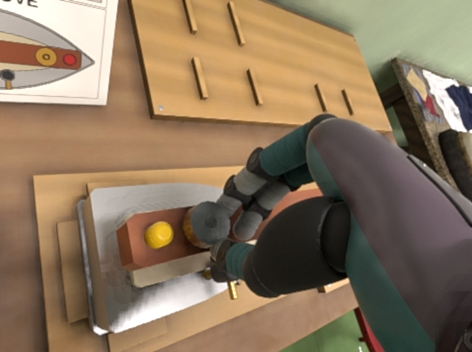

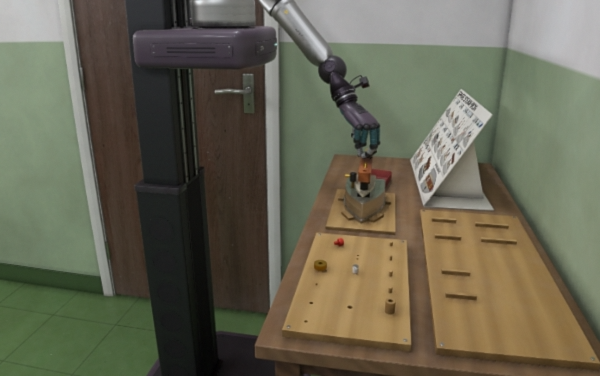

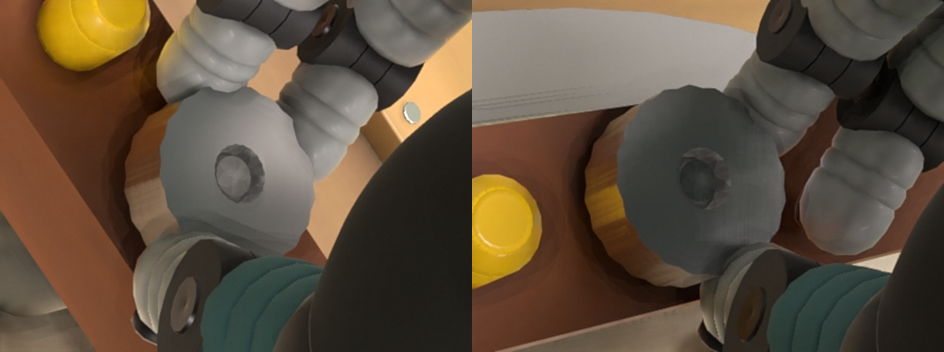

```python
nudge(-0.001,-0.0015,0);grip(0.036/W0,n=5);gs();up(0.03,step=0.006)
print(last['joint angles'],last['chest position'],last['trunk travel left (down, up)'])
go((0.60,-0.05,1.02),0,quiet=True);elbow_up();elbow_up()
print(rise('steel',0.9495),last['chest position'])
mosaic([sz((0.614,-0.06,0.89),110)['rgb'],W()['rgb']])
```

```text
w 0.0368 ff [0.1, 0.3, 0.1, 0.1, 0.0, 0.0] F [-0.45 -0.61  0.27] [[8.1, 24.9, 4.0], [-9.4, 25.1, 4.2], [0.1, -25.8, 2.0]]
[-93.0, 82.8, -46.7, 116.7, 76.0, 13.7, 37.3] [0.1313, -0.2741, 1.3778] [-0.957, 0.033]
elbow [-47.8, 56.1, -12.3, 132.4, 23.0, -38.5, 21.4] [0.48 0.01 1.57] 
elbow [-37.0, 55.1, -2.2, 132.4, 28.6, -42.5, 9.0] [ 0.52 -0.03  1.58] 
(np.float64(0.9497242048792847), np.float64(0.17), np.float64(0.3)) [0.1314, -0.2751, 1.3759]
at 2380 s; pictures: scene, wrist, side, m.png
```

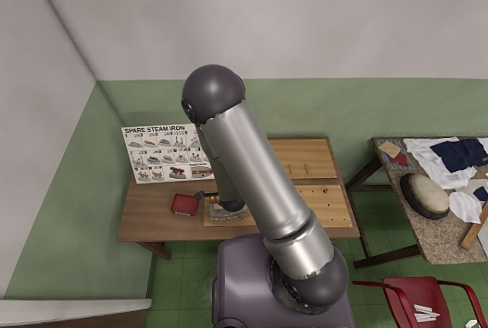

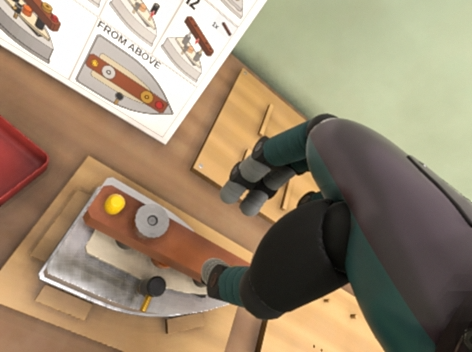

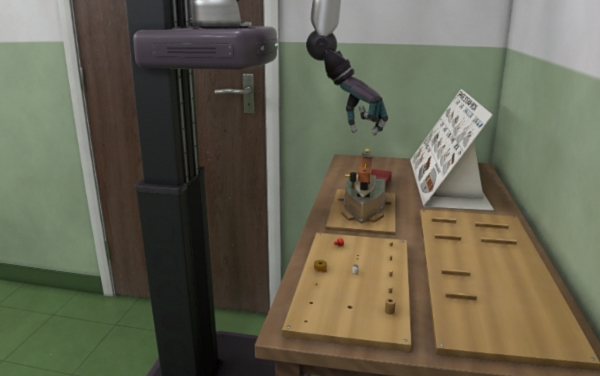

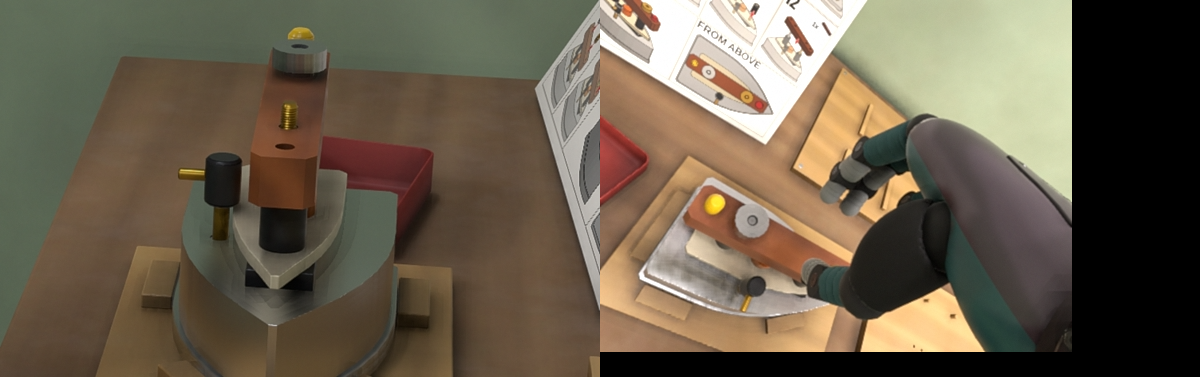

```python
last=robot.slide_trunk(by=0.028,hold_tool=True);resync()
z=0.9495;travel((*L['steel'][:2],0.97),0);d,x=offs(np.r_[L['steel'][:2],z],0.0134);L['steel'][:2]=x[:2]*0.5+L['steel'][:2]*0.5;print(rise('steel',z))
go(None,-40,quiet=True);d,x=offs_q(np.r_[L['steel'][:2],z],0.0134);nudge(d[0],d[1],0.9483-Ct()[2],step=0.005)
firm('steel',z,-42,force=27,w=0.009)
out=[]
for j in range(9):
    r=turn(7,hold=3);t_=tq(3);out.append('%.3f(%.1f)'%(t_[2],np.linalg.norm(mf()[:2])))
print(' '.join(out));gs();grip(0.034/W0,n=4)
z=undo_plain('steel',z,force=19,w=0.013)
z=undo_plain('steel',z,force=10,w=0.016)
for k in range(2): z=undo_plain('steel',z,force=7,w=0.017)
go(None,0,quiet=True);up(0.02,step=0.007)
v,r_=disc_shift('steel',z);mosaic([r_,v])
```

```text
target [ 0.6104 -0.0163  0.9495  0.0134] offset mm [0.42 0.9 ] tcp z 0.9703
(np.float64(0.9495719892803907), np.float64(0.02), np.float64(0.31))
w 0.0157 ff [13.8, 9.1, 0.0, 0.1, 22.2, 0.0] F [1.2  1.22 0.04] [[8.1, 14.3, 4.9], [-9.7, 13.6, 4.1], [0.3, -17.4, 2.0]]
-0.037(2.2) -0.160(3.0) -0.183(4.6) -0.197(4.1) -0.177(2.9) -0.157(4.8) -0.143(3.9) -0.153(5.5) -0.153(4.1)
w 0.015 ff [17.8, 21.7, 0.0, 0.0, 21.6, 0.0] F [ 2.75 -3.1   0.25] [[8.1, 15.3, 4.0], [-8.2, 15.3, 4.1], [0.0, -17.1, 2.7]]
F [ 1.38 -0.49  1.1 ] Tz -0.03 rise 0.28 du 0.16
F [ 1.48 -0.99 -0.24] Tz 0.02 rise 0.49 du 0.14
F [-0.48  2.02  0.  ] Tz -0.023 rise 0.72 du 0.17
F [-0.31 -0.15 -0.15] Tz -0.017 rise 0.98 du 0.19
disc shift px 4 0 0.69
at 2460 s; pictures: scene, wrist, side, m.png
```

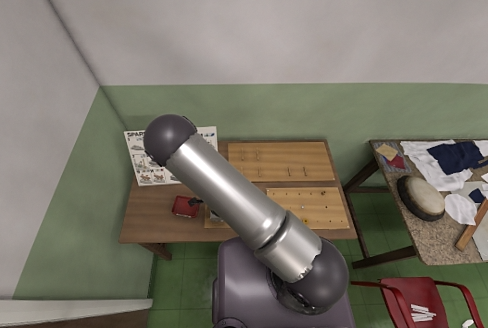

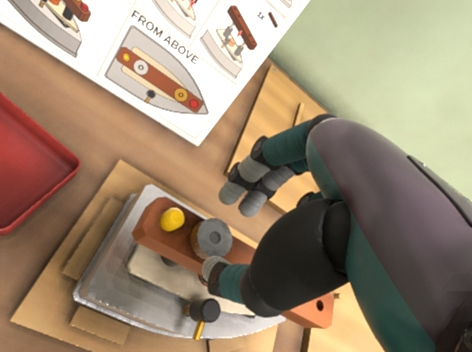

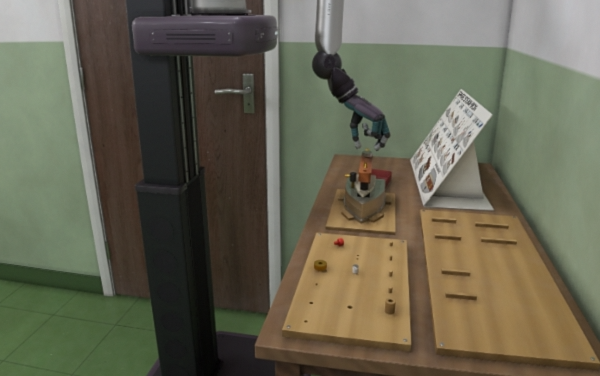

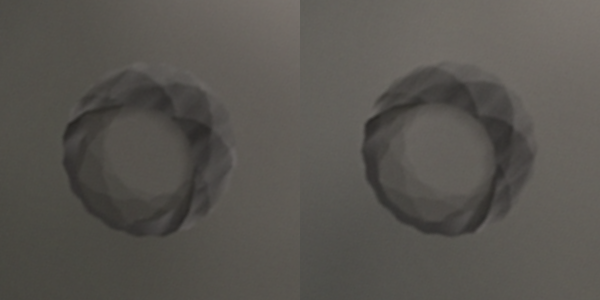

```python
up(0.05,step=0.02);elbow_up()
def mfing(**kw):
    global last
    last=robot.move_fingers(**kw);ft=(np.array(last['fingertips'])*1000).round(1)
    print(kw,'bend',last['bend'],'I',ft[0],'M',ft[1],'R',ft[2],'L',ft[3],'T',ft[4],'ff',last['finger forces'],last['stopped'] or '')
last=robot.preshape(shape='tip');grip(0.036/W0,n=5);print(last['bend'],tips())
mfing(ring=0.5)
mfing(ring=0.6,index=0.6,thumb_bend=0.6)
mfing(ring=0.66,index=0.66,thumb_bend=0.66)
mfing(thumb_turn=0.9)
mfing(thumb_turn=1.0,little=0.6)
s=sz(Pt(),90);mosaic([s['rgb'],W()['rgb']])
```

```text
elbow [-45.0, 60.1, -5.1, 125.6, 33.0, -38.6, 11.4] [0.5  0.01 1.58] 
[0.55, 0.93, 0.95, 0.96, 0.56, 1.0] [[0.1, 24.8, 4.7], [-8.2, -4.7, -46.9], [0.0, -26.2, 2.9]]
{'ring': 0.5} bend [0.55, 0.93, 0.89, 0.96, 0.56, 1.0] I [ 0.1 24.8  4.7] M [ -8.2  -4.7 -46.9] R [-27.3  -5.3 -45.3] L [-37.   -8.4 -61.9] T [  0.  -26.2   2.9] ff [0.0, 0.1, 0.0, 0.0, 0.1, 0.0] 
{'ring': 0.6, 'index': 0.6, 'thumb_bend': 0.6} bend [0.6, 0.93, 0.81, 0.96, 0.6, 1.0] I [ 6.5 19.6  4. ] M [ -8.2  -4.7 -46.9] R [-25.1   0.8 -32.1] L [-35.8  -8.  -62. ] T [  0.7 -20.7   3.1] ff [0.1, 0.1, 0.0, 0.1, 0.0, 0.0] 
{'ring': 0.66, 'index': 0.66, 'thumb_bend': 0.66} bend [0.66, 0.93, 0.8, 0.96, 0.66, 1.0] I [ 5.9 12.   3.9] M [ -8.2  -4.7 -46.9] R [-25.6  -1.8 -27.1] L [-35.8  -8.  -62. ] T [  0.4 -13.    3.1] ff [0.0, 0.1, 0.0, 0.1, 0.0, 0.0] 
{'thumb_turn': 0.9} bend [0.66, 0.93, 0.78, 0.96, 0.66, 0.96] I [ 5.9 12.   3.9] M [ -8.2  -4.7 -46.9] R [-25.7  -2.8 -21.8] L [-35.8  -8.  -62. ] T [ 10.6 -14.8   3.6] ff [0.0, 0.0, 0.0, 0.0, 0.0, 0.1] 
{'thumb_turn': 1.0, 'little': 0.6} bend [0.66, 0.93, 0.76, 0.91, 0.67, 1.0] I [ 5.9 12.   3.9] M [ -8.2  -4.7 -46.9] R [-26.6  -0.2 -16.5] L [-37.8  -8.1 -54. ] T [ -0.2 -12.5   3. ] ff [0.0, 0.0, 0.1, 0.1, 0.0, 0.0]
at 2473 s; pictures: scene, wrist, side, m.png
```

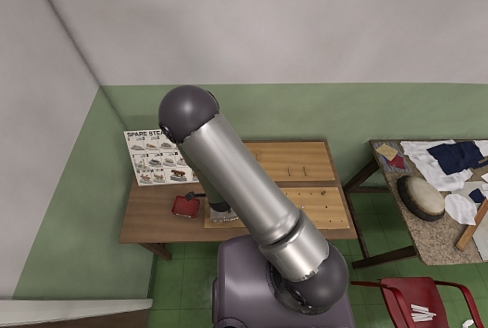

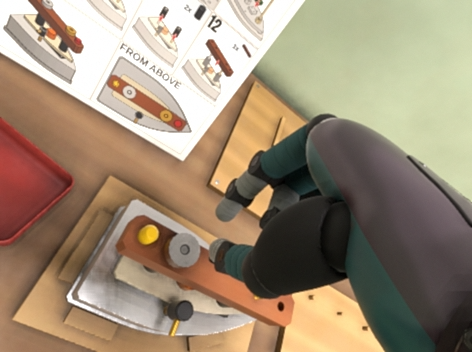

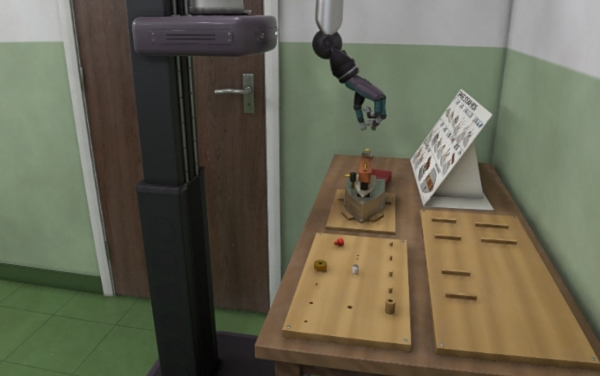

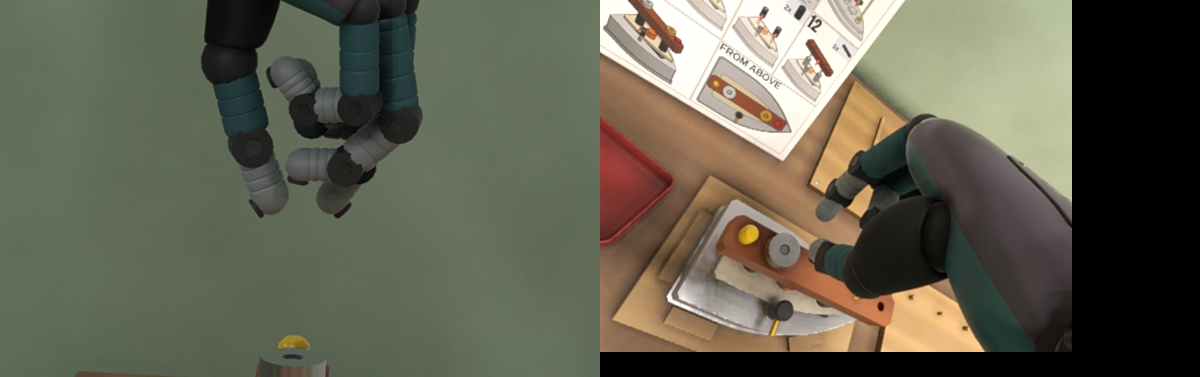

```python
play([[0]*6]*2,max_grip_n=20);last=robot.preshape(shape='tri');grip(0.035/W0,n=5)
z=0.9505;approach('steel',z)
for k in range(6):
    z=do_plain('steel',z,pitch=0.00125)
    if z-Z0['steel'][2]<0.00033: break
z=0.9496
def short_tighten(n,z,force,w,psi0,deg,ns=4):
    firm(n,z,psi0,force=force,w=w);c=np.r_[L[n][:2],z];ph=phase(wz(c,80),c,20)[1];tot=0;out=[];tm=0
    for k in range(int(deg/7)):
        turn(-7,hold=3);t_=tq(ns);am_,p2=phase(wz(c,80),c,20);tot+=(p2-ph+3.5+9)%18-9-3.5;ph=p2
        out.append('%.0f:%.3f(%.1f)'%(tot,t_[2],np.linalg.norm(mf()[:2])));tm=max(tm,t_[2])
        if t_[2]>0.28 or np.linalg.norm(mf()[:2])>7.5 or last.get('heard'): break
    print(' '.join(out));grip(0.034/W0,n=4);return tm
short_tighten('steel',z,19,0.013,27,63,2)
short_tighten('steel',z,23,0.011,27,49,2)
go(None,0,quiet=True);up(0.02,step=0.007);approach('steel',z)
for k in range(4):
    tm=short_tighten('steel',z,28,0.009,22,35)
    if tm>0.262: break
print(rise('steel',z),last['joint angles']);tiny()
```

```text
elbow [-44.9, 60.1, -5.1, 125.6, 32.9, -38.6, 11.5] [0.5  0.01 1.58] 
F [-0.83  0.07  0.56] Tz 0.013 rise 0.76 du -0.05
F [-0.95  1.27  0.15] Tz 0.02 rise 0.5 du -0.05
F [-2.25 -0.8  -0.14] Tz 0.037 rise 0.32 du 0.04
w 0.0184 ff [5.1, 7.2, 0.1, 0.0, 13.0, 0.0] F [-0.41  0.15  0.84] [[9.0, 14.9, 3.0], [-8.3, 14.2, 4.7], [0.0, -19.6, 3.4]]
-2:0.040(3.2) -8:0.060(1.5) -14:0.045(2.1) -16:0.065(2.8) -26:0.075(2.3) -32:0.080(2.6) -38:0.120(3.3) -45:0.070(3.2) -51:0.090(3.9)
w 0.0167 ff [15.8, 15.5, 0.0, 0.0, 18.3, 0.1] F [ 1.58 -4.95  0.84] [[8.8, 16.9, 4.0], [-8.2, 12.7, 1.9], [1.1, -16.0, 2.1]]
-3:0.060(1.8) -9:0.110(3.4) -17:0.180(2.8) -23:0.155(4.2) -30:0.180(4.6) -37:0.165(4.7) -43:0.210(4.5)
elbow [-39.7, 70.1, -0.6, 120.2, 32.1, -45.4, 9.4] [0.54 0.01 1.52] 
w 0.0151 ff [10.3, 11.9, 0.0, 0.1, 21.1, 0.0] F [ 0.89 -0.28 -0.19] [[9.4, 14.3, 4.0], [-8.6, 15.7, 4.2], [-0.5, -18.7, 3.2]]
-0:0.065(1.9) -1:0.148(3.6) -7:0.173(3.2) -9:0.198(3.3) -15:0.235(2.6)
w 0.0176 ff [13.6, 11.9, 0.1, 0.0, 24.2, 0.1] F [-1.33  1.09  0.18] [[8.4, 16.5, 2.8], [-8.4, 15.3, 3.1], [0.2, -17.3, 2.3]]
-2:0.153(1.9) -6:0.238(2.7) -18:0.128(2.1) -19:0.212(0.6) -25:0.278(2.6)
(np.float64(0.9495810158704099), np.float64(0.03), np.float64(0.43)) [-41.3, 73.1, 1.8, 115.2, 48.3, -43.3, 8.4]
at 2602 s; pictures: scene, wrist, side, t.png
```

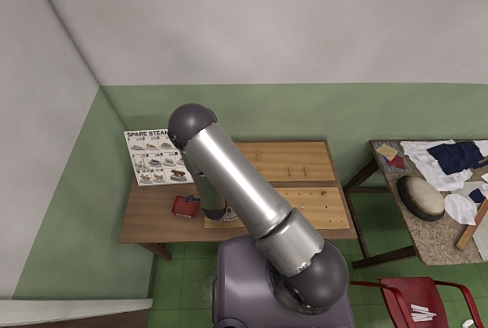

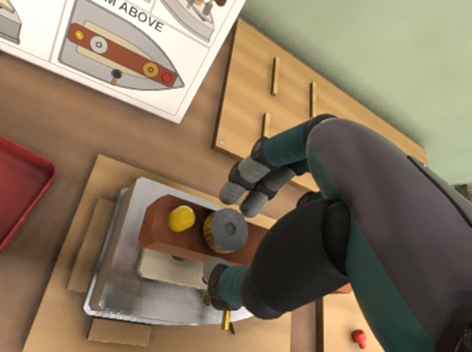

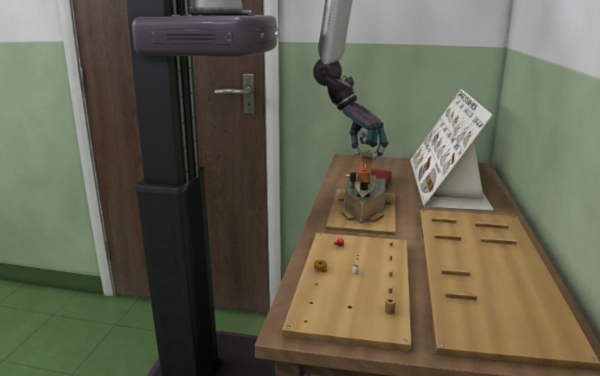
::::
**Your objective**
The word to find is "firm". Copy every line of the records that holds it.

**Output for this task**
firm('steel',z,-42,force=27,w=0.009)
    firm(n,z,psi0,force=force,w=w);c=np.r_[L[n][:2],z];ph=phase(wz(c,80),c,20)[1];tot=0;out=[];tm=0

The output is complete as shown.